Never can I recall a championship decider where there was such a common will to see one driver, rather than the other, succeed. It wasn’t a matter of being against Irvine as much as being for justice.
“Jesus, I hope Mika wins it,” said Jacques Villeneuve, “but I wouldn’t want to be in his shoes because in his mind he’s won it, you know – and now he finds he’s at the last race, and behind in the championship again. That’s a very difficult situation for him to be in – he’s bound to feel he’s been had. And Eddie, by contrast, is laughing…”
Some of us had wondered, following the Court of Appeal’s decision, whether McLaren might take cynical advantage of this new ‘5mm tolerance’ – which now apparently applied to all dimensions – to improve its cars’ performance, by raising the wing heights, and so on.
Ron Dennis said not. “If I thought it would be productive to speak my mind, I would, but I think the correct approach is a dignified one, and that’s what we’ve been trying to bring to this weekend.
“I still think that the real loser in all this is our sport.
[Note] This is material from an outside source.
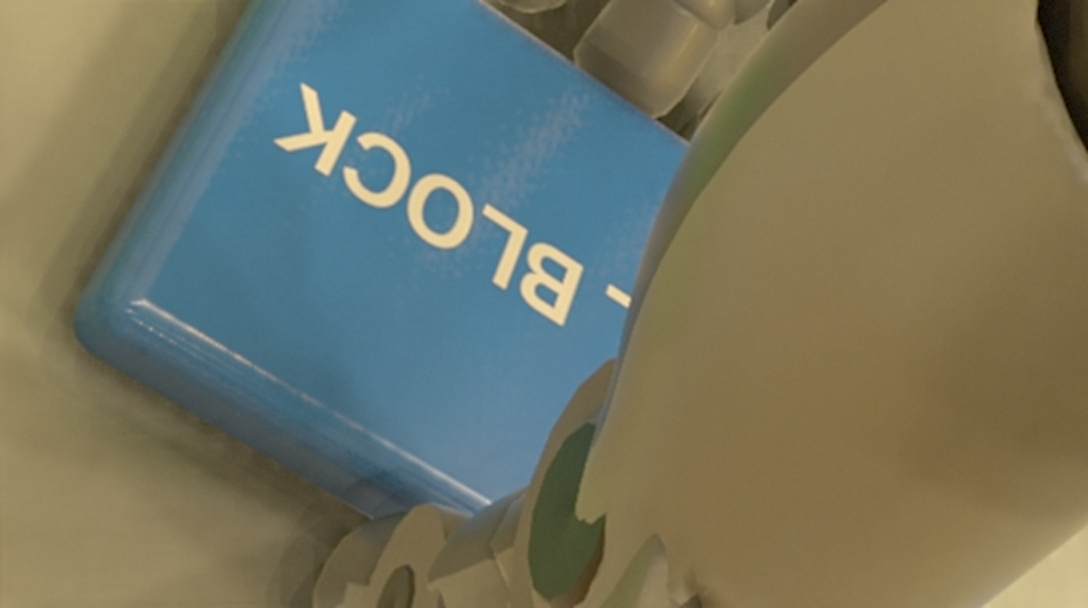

And, whatever the outcome of the race, it won’t change the result of the world championship in my mind. I think a lot of people feel the same way…”
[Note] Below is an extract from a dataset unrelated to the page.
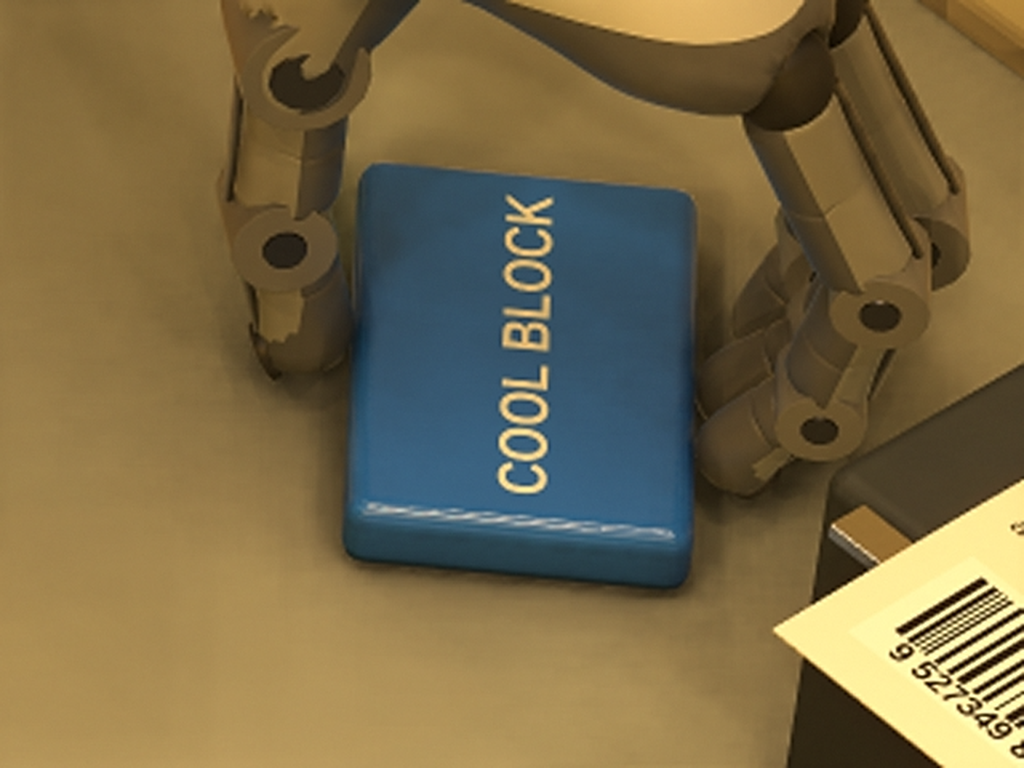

There was no doubt about that. How had Villeneuve felt about the FIA Court of Appeal’s decision? “Well,” he said, after giving it some thought, “you grow up, and you dream, you dream about racing, and about racing being a sport. And then one day the dream stops…”
Häkkinen, always at his absolute best under pressure, led Schumacher away from the grid, raising a huge cheer in the press room, and for an hour and a half we willed that McLaren not to fail. Mercifully neither car nor driver missed a beat, so that Mika was world champion – as he had rightly been at Sepang a fortnight earlier – and this time there was no opportunity to play fast and loose with the most important title in motor racing.
Top ten in the 1999 World Championship
1 Mika Häkkinen 76
2 Eddie Irvine 74
3 Heinz-Harald Frentzen 54
4 David Coulthard 48
5 Michael Schumacher 44
6 Ralf Schumacher 35
7 Rubens Barrichello 21
8 Johnny Herbert 15
9 Giancarlo Fisichella 13
10 Mika Salo 10
What a performance, though, what a lot of time and effort – to say nothing of legal fees – had gone intosomehow keeping the world championship alive to the end.
Much easier to award double points at the last race, isn’t it? So much simpler to have it written into the rules. Come November 2014 I’ll give them normal points in Abu Dhabi, and base my world championship on that. I suspect there may be others – as keen as I to minimise farce in Formula 1 – who will do the same.